I've been trying to break down the building blocks of optical tremolo/vibrato-type circuits in order to have a better grasp of the basics, and I'm having a hell of a time with this LFO (which is used on the Phozer and on the Magnavibe, among others).



I can get it to oscillate fine, and the LED will blink, but it's super unstable. If I turn the rate pot up too high, the LED stays on constantly and doesn't return to blinking when I back it down. Not until I power the circuit off and on again. I've tried increasing the resistance between the pot and the capacitors, but that doesn't seem to help.

It seems like it's a grounding issue, because sometimes if I just touch parts of the circuit on my breadboard once the rate pot has been turned down, the LED goes back to blinking. I've looked high and low on this forum and others but haven't been able to find anyone else having the same issue. I've also tried different transistors (3904, MPSA18, BC547, 5088). Pretty much every NPN I have at home. Only the 2N2222 and BC547 seem to make it blink, but both exhibit the same instability.

antiuser

BTW that was just a rough schematic, in my haste I forgot to include the 1k resistor I have between the LED and the voltage rail, and got one of the caps backwards.

PRR

> If I turn the rate pot up too high, the LED stays on
> I forgot to include the 1k resistor I have between the LED and the voltage rail


The 1K is of course essential.

The circuit needs a raw gain over 27 (29?) to oscillate, and more to start-up reliably.
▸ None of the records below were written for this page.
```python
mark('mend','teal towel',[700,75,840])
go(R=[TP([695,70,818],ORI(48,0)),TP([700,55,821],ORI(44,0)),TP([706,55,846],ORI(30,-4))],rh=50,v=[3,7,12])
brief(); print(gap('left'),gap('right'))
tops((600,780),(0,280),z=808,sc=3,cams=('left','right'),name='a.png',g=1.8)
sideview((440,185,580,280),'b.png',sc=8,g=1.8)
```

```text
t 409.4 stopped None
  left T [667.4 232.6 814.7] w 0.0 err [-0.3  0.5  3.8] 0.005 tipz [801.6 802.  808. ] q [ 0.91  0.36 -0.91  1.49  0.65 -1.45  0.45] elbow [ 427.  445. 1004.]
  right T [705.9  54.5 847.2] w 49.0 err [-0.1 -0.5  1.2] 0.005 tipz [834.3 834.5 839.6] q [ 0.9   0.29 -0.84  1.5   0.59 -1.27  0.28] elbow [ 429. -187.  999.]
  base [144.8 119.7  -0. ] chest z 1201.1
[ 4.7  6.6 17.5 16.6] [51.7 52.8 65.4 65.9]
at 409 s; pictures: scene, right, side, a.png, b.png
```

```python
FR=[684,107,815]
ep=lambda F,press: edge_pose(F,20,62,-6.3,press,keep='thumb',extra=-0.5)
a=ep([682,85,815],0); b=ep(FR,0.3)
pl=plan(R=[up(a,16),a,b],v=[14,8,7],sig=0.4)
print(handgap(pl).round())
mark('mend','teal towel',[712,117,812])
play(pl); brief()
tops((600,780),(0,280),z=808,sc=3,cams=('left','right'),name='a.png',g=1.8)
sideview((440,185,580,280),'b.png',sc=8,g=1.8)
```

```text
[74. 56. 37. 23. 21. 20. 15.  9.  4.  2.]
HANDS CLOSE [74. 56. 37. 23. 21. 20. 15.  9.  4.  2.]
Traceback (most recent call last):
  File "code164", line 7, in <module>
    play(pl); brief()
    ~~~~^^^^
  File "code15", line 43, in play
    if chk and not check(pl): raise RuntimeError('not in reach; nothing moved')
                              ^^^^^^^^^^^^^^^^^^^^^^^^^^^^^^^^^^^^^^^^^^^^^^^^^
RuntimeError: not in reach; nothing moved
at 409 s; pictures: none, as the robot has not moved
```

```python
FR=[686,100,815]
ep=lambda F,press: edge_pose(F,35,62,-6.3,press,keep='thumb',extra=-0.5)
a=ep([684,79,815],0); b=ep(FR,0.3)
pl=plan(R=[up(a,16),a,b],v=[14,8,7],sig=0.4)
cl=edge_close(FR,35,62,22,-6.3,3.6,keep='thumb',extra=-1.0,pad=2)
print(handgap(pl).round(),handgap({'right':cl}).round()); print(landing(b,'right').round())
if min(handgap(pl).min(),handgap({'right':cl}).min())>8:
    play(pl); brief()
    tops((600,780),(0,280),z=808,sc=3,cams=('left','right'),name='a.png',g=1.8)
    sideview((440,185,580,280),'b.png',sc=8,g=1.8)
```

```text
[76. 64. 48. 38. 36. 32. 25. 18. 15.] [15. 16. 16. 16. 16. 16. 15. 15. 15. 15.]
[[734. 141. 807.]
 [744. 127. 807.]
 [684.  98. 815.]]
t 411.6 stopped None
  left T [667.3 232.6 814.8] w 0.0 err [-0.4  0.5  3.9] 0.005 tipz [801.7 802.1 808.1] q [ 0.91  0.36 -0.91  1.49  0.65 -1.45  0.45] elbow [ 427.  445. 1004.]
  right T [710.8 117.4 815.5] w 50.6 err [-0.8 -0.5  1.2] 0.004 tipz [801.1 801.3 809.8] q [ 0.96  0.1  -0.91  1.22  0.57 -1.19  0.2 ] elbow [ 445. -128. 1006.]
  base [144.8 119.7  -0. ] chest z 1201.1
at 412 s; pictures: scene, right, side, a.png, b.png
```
If it just-starts, and then RATE is turned anywhere near 1K, gain falls, it drops out of oscillation. You "need" a stopper resistor so the user can't go too far. (Not sure why increasing RATE does not re-start it.)

The Ideal Amplifier phase-shift oscillator can be computed. The 1-BJT PSO "can" be computed but you really have to work at it. Even desk-checking a design is not easy.

A 1-BJT amp's gain is limited by power voltage. Sticking the LED in like that "wastes" 1.5+V (more for non-Red LEDs).

My hasty-look suggests the ratio 1K 2.2Meg is non-optimal. However the 2M2 is (supposed to be) the right value for the C-R-C-R-C-R network (after Miller bends it). And the 1K is a reasonable value to light an LED. But is the ratio right for the transistor current gain??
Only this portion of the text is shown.